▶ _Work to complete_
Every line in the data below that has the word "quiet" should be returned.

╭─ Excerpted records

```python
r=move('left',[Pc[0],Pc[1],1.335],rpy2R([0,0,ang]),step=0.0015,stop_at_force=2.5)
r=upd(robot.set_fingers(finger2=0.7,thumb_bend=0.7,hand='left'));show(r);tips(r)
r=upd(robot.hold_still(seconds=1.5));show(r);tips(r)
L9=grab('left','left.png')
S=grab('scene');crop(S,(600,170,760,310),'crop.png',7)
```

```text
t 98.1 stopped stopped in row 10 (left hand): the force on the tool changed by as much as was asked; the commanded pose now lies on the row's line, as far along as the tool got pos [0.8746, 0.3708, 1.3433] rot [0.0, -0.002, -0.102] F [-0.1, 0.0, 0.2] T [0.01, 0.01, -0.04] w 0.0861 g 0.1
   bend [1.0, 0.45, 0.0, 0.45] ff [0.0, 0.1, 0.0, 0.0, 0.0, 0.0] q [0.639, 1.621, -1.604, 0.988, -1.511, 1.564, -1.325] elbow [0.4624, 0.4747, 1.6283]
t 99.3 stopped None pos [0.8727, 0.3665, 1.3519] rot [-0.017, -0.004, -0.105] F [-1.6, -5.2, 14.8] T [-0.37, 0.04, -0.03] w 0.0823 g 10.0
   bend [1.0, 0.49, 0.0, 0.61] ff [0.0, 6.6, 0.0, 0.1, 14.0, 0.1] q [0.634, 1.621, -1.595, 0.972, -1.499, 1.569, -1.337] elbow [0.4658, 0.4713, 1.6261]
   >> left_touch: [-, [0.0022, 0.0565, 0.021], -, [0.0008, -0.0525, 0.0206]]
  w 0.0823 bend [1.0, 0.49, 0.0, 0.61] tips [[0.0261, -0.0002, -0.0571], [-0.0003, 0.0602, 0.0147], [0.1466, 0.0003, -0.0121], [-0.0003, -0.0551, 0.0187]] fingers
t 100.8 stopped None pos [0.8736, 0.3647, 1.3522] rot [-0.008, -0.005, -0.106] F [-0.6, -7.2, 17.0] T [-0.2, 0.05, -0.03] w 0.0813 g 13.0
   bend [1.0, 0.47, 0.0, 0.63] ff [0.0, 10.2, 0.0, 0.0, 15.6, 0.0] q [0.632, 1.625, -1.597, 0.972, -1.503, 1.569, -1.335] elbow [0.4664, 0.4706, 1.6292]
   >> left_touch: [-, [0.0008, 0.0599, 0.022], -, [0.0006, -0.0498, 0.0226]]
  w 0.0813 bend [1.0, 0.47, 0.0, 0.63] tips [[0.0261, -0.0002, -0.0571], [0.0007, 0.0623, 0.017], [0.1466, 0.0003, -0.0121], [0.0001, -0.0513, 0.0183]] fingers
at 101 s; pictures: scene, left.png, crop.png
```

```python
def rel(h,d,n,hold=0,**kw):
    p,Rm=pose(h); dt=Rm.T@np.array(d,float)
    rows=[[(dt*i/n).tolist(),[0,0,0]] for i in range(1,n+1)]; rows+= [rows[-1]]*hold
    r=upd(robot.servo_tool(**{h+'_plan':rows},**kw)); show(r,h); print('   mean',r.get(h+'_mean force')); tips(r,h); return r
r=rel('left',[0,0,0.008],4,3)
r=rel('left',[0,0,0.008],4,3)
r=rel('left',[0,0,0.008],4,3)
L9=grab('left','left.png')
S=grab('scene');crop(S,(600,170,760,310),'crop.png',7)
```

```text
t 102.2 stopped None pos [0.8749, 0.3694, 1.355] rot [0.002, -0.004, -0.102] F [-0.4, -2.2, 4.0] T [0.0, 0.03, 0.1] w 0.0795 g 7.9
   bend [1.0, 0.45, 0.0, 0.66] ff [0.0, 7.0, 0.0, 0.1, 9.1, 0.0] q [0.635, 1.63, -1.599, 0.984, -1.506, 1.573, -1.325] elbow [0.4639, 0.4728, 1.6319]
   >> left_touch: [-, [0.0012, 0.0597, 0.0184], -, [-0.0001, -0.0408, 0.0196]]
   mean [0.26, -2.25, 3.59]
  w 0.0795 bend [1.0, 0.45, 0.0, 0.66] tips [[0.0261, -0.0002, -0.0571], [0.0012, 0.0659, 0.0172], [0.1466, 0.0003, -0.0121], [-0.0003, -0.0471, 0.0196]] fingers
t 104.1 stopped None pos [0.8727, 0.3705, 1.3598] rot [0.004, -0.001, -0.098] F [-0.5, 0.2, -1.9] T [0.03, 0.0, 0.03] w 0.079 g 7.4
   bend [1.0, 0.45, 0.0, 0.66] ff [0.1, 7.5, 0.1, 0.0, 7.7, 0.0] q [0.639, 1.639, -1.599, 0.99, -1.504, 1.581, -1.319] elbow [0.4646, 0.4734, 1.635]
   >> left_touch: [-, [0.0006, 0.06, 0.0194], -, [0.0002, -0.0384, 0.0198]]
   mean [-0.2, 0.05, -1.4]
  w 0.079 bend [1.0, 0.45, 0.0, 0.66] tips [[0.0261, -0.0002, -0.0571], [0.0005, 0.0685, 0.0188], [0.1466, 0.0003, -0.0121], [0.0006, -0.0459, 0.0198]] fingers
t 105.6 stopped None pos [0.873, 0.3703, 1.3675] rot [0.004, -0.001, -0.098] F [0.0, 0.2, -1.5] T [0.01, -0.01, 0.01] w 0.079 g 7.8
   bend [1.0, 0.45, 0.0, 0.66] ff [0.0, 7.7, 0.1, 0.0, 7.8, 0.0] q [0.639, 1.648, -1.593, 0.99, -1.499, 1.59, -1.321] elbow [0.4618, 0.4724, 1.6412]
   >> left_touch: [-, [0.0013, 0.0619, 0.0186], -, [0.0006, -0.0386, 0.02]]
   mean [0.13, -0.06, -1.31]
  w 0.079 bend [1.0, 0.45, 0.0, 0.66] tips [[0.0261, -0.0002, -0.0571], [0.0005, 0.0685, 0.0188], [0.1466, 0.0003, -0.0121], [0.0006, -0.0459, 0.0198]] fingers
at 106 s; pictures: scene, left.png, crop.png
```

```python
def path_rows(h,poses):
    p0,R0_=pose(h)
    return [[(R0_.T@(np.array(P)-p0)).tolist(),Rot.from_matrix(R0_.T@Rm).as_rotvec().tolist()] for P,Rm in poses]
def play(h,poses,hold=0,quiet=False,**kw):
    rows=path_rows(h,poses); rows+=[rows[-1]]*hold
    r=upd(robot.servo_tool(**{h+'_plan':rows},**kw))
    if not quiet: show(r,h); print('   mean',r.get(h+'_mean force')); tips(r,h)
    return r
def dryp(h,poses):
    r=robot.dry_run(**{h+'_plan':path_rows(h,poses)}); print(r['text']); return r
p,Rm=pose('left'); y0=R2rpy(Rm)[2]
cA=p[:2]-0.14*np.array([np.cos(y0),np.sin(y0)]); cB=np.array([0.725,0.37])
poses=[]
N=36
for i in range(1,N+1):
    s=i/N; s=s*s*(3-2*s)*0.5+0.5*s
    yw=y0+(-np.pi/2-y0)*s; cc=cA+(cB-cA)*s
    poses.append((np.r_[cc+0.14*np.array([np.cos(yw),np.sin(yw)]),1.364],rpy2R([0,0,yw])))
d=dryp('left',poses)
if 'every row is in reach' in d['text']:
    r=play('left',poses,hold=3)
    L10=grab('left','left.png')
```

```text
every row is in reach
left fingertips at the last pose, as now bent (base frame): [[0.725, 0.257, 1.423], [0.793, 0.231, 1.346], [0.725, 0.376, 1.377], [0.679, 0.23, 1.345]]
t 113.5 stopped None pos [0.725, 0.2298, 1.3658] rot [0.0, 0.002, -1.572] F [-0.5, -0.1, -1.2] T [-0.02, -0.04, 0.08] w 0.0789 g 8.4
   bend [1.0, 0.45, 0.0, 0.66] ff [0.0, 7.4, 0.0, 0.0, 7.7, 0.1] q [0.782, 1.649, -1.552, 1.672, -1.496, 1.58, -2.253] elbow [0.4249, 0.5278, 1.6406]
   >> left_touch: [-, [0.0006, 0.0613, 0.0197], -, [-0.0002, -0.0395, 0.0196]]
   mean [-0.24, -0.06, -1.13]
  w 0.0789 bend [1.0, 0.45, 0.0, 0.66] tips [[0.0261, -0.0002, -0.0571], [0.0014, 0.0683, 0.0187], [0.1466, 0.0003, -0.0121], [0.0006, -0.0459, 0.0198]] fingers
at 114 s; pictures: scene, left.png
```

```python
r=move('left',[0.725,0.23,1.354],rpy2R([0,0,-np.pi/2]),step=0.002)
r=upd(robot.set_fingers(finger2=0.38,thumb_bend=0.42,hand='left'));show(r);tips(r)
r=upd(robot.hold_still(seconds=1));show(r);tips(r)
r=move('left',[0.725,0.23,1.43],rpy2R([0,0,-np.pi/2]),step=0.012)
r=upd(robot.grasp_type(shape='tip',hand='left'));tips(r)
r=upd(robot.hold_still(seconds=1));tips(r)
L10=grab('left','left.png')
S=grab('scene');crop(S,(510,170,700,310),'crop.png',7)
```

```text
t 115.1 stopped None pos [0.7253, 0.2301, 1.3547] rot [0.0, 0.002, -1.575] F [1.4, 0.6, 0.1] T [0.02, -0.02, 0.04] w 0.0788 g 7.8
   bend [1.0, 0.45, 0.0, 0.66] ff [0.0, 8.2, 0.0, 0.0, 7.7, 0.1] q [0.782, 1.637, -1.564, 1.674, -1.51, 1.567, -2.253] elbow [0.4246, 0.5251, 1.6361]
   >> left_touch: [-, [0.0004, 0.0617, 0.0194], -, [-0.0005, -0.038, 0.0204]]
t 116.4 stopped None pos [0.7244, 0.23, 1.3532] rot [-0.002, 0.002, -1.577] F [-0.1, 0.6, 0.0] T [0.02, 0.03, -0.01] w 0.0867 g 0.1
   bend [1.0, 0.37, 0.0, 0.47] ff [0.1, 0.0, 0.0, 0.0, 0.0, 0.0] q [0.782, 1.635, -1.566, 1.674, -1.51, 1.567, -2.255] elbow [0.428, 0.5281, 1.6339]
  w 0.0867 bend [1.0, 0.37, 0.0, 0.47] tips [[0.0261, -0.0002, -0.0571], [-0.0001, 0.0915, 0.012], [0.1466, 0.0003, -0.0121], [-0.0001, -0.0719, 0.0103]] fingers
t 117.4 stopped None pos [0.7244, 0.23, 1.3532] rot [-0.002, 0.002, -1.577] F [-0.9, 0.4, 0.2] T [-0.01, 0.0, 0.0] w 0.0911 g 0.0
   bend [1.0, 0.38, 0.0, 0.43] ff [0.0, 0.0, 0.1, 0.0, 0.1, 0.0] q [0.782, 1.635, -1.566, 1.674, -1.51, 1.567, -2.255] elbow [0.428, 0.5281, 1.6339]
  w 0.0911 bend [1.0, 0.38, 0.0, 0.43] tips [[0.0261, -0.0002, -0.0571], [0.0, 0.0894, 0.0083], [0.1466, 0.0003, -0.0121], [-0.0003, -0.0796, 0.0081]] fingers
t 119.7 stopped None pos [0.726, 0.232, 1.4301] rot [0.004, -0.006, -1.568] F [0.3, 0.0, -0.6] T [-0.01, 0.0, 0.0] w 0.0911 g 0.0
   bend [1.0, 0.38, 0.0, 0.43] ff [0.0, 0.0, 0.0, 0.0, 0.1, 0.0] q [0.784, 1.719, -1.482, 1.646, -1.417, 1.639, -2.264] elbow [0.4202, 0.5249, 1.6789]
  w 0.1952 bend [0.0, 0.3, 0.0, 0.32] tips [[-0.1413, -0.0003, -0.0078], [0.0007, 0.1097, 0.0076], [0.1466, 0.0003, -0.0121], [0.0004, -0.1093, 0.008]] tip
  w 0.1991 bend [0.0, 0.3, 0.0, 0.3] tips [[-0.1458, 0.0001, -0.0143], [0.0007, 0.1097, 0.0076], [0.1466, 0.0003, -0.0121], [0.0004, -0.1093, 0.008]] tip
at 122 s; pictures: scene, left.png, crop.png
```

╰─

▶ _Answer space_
def play(h,poses,hold=0,quiet=False,**kw):
    if not quiet: show(r,h); print('   mean',r.get(h+'_mean force')); tips(r,h)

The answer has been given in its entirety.